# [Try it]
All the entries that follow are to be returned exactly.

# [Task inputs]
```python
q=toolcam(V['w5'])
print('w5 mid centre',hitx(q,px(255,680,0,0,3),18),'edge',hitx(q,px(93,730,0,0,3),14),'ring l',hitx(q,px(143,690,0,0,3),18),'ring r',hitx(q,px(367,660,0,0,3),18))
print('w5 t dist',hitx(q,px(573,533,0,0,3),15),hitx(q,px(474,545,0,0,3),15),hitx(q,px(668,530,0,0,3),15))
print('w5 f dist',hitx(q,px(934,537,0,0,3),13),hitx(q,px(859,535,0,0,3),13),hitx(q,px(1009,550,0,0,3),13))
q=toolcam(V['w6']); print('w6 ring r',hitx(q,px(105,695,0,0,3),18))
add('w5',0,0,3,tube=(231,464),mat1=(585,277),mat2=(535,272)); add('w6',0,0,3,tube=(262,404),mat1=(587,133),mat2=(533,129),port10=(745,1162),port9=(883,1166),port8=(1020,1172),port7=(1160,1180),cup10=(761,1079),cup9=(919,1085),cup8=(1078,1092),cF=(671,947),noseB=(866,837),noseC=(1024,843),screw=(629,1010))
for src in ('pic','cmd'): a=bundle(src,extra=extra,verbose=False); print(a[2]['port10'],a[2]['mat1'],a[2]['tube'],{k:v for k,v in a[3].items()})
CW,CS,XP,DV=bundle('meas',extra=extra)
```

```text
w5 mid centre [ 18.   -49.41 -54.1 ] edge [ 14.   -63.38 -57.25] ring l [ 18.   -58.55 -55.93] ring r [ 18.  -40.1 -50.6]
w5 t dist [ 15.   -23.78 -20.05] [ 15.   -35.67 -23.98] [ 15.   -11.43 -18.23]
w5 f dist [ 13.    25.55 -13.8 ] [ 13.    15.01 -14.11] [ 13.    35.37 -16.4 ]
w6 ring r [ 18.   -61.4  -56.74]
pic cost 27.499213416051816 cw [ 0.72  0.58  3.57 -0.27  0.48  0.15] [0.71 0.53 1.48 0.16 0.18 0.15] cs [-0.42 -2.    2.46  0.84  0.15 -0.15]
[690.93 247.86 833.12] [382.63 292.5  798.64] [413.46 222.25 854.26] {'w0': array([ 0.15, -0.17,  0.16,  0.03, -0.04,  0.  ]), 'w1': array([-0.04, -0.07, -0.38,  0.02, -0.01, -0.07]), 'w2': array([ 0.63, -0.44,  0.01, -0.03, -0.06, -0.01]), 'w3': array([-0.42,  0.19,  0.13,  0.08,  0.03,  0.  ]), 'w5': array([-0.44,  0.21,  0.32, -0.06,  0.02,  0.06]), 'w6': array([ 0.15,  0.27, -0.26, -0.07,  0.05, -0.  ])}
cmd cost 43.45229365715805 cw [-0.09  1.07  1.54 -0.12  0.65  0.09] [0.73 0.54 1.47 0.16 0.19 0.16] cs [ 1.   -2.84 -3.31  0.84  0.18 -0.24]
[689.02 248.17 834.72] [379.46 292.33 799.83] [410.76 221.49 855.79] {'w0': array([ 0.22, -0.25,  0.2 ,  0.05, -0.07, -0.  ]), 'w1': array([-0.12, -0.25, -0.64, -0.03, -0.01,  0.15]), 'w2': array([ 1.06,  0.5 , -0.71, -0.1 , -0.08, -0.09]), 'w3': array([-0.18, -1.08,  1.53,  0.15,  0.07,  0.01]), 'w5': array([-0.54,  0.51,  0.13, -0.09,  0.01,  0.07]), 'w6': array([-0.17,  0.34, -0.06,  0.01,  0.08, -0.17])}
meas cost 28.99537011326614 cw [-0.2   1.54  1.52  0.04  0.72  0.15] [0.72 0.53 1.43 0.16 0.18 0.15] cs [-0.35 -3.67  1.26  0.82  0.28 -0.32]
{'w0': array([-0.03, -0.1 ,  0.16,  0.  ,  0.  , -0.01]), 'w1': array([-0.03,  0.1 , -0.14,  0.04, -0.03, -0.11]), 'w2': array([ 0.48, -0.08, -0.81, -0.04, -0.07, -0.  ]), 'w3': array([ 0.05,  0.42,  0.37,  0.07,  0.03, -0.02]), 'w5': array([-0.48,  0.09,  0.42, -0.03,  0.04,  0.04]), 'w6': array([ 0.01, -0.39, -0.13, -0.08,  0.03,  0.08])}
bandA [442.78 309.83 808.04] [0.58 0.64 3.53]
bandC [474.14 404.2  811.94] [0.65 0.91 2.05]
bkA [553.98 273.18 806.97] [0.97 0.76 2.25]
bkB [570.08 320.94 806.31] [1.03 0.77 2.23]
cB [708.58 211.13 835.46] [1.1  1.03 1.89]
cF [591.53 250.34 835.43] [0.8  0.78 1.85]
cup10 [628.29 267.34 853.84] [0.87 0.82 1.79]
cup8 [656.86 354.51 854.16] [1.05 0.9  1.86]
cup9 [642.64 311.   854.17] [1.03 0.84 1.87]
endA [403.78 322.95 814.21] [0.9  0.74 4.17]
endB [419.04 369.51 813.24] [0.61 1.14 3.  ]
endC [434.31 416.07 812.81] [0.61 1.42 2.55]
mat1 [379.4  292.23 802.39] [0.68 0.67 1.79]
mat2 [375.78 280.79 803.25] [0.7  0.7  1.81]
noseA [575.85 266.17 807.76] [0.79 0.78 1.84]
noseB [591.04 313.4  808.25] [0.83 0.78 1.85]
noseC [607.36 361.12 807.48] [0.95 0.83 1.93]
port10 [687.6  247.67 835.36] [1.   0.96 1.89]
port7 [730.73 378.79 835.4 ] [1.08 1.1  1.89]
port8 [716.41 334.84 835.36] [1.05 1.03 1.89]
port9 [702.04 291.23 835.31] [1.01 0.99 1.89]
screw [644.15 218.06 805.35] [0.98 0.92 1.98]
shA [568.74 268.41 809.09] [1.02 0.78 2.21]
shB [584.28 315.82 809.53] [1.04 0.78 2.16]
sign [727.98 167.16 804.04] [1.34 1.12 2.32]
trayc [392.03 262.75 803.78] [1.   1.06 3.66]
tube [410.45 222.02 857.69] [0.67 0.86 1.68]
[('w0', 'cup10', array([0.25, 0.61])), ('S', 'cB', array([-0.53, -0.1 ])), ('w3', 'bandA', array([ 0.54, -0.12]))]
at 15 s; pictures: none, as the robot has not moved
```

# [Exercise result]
```python
q=toolcam(V['w5'])
print('w5 mid centre',hitx(q,px(255,680,0,0,3),18),'edge',hitx(q,px(93,730,0,0,3),14),'ring l',hitx(q,px(143,690,0,0,3),18),'ring r',hitx(q,px(367,660,0,0,3),18))
print('w5 t dist',hitx(q,px(573,533,0,0,3),15),hitx(q,px(474,545,0,0,3),15),hitx(q,px(668,530,0,0,3),15))
print('w5 f dist',hitx(q,px(934,537,0,0,3),13),hitx(q,px(859,535,0,0,3),13),hitx(q,px(1009,550,0,0,3),13))
q=toolcam(V['w6']); print('w6 ring r',hitx(q,px(105,695,0,0,3),18))
add('w5',0,0,3,tube=(231,464),mat1=(585,277),mat2=(535,272)); add('w6',0,0,3,tube=(262,404),mat1=(587,133),mat2=(533,129),port10=(745,1162),port9=(883,1166),port8=(1020,1172),port7=(1160,1180),cup10=(761,1079),cup9=(919,1085),cup8=(1078,1092),cF=(671,947),noseB=(866,837),noseC=(1024,843),screw=(629,1010))
for src in ('pic','cmd'): a=bundle(src,extra=extra,verbose=False); print(a[2]['port10'],a[2]['mat1'],a[2]['tube'],{k:v for k,v in a[3].items()})
CW,CS,XP,DV=bundle('meas',extra=extra)
```

```text
w5 mid centre [ 18.   -49.41 -54.1 ] edge [ 14.   -63.38 -57.25] ring l [ 18.   -58.55 -55.93] ring r [ 18.  -40.1 -50.6]
w5 t dist [ 15.   -23.78 -20.05] [ 15.   -35.67 -23.98] [ 15.   -11.43 -18.23]
w5 f dist [ 13.    25.55 -13.8 ] [ 13.    15.01 -14.11] [ 13.    35.37 -16.4 ]
w6 ring r [ 18.   -61.4  -56.74]
pic cost 27.499213416051816 cw [ 0.72  0.58  3.57 -0.27  0.48  0.15] [0.71 0.53 1.48 0.16 0.18 0.15] cs [-0.42 -2.    2.46  0.84  0.15 -0.15]
[690.93 247.86 833.12] [382.63 292.5  798.64] [413.46 222.25 854.26] {'w0': array([ 0.15, -0.17,  0.16,  0.03, -0.04,  0.  ]), 'w1': array([-0.04, -0.07, -0.38,  0.02, -0.01, -0.07]), 'w2': array([ 0.63, -0.44,  0.01, -0.03, -0.06, -0.01]), 'w3': array([-0.42,  0.19,  0.13,  0.08,  0.03,  0.  ]), 'w5': array([-0.44,  0.21,  0.32, -0.06,  0.02,  0.06]), 'w6': array([ 0.15,  0.27, -0.26, -0.07,  0.05, -0.  ])}
cmd cost 43.45229365715805 cw [-0.09  1.07  1.54 -0.12  0.65  0.09] [0.73 0.54 1.47 0.16 0.19 0.16] cs [ 1.   -2.84 -3.31  0.84  0.18 -0.24]
[689.02 248.17 834.72] [379.46 292.33 799.83] [410.76 221.49 855.79] {'w0': array([ 0.22, -0.25,  0.2 ,  0.05, -0.07, -0.  ]), 'w1': array([-0.12, -0.25, -0.64, -0.03, -0.01,  0.15]), 'w2': array([ 1.06,  0.5 , -0.71, -0.1 , -0.08, -0.09]), 'w3': array([-0.18, -1.08,  1.53,  0.15,  0.07,  0.01]), 'w5': array([-0.54,  0.51,  0.13, -0.09,  0.01,  0.07]), 'w6': array([-0.17,  0.34, -0.06,  0.01,  0.08, -0.17])}
meas cost 28.99537011326614 cw [-0.2   1.54  1.52  0.04  0.72  0.15] [0.72 0.53 1.43 0.16 0.18 0.15] cs [-0.35 -3.67  1.26  0.82  0.28 -0.32]
{'w0': array([-0.03, -0.1 ,  0.16,  0.  ,  0.  , -0.01]), 'w1': array([-0.03,  0.1 , -0.14,  0.04, -0.03, -0.11]), 'w2': array([ 0.48, -0.08, -0.81, -0.04, -0.07, -0.  ]), 'w3': array([ 0.05,  0.42,  0.37,  0.07,  0.03, -0.02]), 'w5': array([-0.48,  0.09,  0.42, -0.03,  0.04,  0.04]), 'w6': array([ 0.01, -0.39, -0.13, -0.08,  0.03,  0.08])}
bandA [442.78 309.83 808.04] [0.58 0.64 3.53]
bandC [474.14 404.2  811.94] [0.65 0.91 2.05]
bkA [553.98 273.18 806.97] [0.97 0.76 2.25]
bkB [570.08 320.94 806.31] [1.03 0.77 2.23]
cB [708.58 211.13 835.46] [1.1  1.03 1.89]
cF [591.53 250.34 835.43] [0.8  0.78 1.85]
cup10 [628.29 267.34 853.84] [0.87 0.82 1.79]
cup8 [656.86 354.51 854.16] [1.05 0.9  1.86]
cup9 [642.64 311.   854.17] [1.03 0.84 1.87]
endA [403.78 322.95 814.21] [0.9  0.74 4.17]
endB [419.04 369.51 813.24] [0.61 1.14 3.  ]
endC [434.31 416.07 812.81] [0.61 1.42 2.55]
mat1 [379.4  292.23 802.39] [0.68 0.67 1.79]
mat2 [375.78 280.79 803.25] [0.7  0.7  1.81]
noseA [575.85 266.17 807.76] [0.79 0.78 1.84]
noseB [591.04 313.4  808.25] [0.83 0.78 1.85]
noseC [607.36 361.12 807.48] [0.95 0.83 1.93]
port10 [687.6  247.67 835.36] [1.   0.96 1.89]
port7 [730.73 378.79 835.4 ] [1.08 1.1  1.89]
port8 [716.41 334.84 835.36] [1.05 1.03 1.89]
port9 [702.04 291.23 835.31] [1.01 0.99 1.89]
screw [644.15 218.06 805.35] [0.98 0.92 1.98]
shA [568.74 268.41 809.09] [1.02 0.78 2.21]
shB [584.28 315.82 809.53] [1.04 0.78 2.16]
sign [727.98 167.16 804.04] [1.34 1.12 2.32]
trayc [392.03 262.75 803.78] [1.   1.06 3.66]
tube [410.45 222.02 857.69] [0.67 0.86 1.68]
[('w0', 'cup10', array([0.25, 0.61])), ('S', 'cB', array([-0.53, -0.1 ])), ('w3', 'bandA', array([ 0.54, -0.12]))]
at 15 s; pictures: none, as the robot has not moved
```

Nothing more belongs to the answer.